Однако Боря оказался прав: найти дихрою в тот вечер мне снова было не суждено.
•••
Февраль 1901 года
Потала. Аудиенция у Далай-ламы. Обещание
Воспользовавшись помощью друзей, находившихся в Лхасе, Даший смог добиться скорейшего рассмотрения прошений самого Дашия и, заодно, Гомбожаба.
– Поверить не могу, что ты даже не спросил меня, – честно признался Цыбиков, застегивая дорожную сумку.
Даший, стоящий в дверях комнаты, усмехнулся и сказал:
– А зачем спрашивать? Я знал, что ты хочешь аудиенции. Каждый паломник хочет, иначе зачем вообще ехать в Лхасу?
– И то верно… – пробормотал Цыбиков, закидывая сумку на плечо.
Она получилась довольно легкой: востоковед попросту не знал, что может пригодиться ему во дворце Потала.
– Держи, – спохватившись, Гомбожаб достал из кошеля восемь ланов серебра и протянул их Дашию.
Тот без вопросов забрал деньги и сказал:
– Пошли. Говорят, лучше прийти во дворец не позже полудня, а идти нам немало…
– Идем-идем, – кивнул Цыбиков и вышел из комнаты следом за товарищем.
Паломники спустились на первый этаж, кивнули Цэрин, что-то записывающей в большой журнал гусиным пером, и уже почти достигли двери, когда она открылась и в прихожую впорхнула Тинджол. Она была настолько легка и воздушна, что Цыбиков не придумал слова лучше, чтобы описать ее появление.
«Впорхнула. Как… колибри? Беззаботная пташка…»
– О, Гомбожаб, – чуть смутившись от неожиданности, робко улыбнулась Тинджол. – Привет. Ты куда-то уезжаешь?
– Мы идем в Потал, – покосившись в сторону Дашия, который с интересом рассматривал девушку, сказал Цыбиков. – На аудиенцию к Далай-ламе.
Тинджол, поколебавшись мгновение, подступила к Гомбожабу и, сжав его руку в своей, шепнула:
– Удачи.
– Спасибо, – успел ответить Цыбиков, прежде чем Цэрин за спиной воскликнула:
– Тинджол! Ты чего там застряла? Живо на кухню!
– Иду, мам, – тут же выпустив руку востоковеда, ответила девушка и, в последний раз заглянув Цыбикову в глаза, покорно поспешила прочь.

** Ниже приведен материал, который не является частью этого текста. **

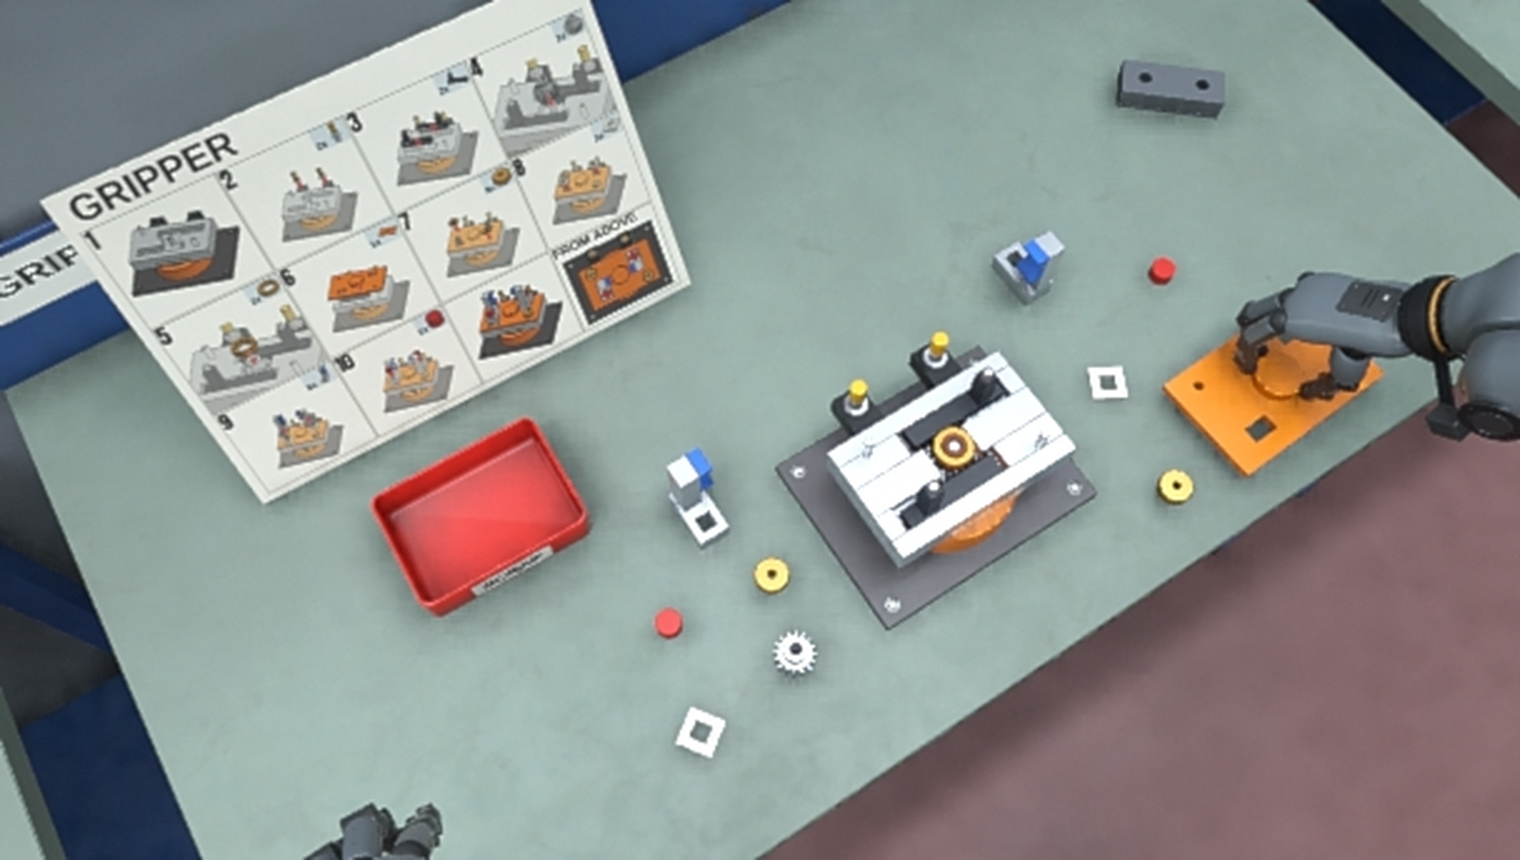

– Пойдем, – сказал Даший, придерживая входную дверь.
Цыбиков обернулся… и невольно вздрогнул, наткнувшись на тяжелый взгляд Цэрин. Когда их глаза встретились, хозяйка чинно кивнула Гомбожабу и вслед за дочкой скрылась за дверью кухни.
– Ну чего ты там? – нетерпеливо произнес Даший.

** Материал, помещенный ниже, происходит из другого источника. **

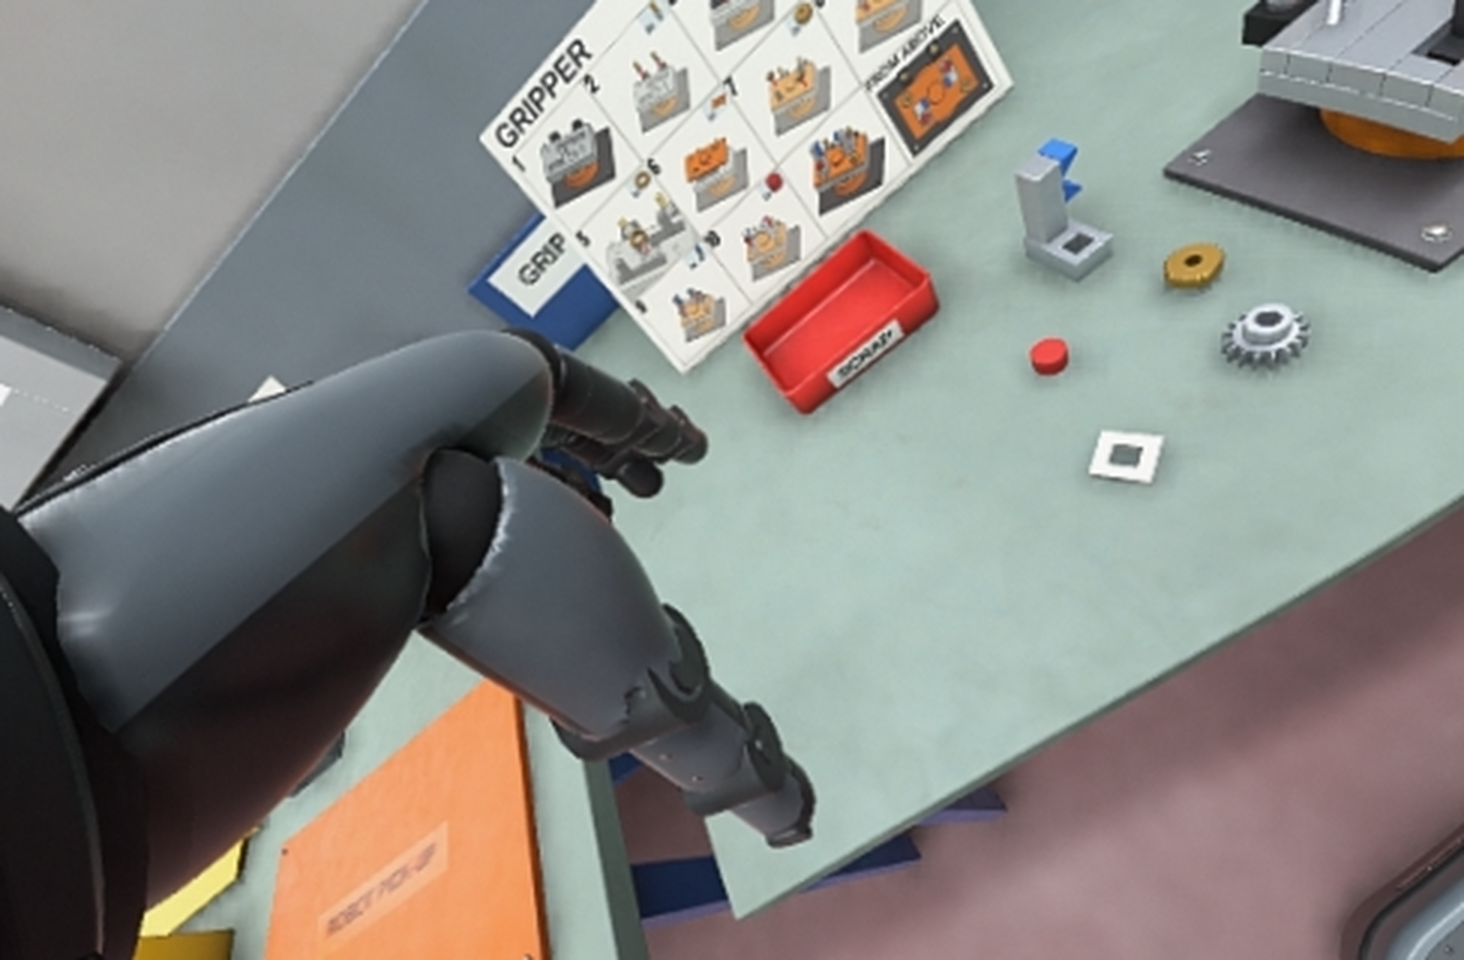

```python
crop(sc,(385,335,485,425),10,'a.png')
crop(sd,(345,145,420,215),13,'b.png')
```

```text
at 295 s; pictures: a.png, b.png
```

– Да иду, иду… – буркнул Цыбиков и вышел из гостиницы.
«Это, видимо, все из-за меня? – размышлял он, шагая по улице. – Но что такого мы делаем? Просто болтаем… ну, взяла она меня за руку. Из-за этого Цэрин так завелась?»
– Кто эта девушка? – спросил Даший, когда они отошли от гостиницы на достаточное расстояние.
– Дочь хозяйки, Тинджол, – ответил Гомбожаб.
– Дочь? Надо же… а я решил, что служанка… ну, тогда все понятно.
– Что тебе понятно? – недоуменно нахмурился Цыбиков.
– Ну… она так на тебя смотрит, за руку взяла… конечно, хозяйке это не понравилось.
– Стой, Даший… Я вообще не пойму, о чем ты толкуешь? Как на меня смотрит Тинджол?
– А ты сам не чувствуешь? – хмыкнул Даший. – Ты ей нравишься, а матери это не нравится – ты же паломник, сегодня здесь, а завтра уедешь к себе, и поминай как звали… Конечно, она не хочет, чтобы дочка связывалась с таким.
Слова спутника удивили Цыбикова. Ему нравилась Тинджол, но до сего дня востоковед искренне считал приветливость девушки элементарной вежливостью.
«Очевидно, я ошибался».
Теперь Цыбиков испытывал противоречивые чувства. С одной стороны, его радовало, что его приязнь к Тинджол оказалась взаимна. С другой стороны, Даший прав: рано или поздно Гомбожаб вынужден будет вернуться на родину, а значит, ему действительно не стоит излишне сближаться с девушкой, чтобы потом им обоим не пришлось собирать их разбитые сердца по осколкам.
Мысли путались, и Гомбожаб решил отложить их на потом, а пока что сконцентрироваться на посещении Потала и долгожданной встрече с Далай-ламой.
«Мог ли я предположить, что дружба с Дашием позволит мне так быстро получить разрешение на аудиенцию?..»
Достигнув западного края Лхасы, путники повернули на юг, ко дворцу Тринадцатого Перерожденца.
«Интересно, он знает, что такое дихроя и где ее искать? Наверняка, да… но не могу ведь я просто его об этом спросить? Это будет против всех правил…»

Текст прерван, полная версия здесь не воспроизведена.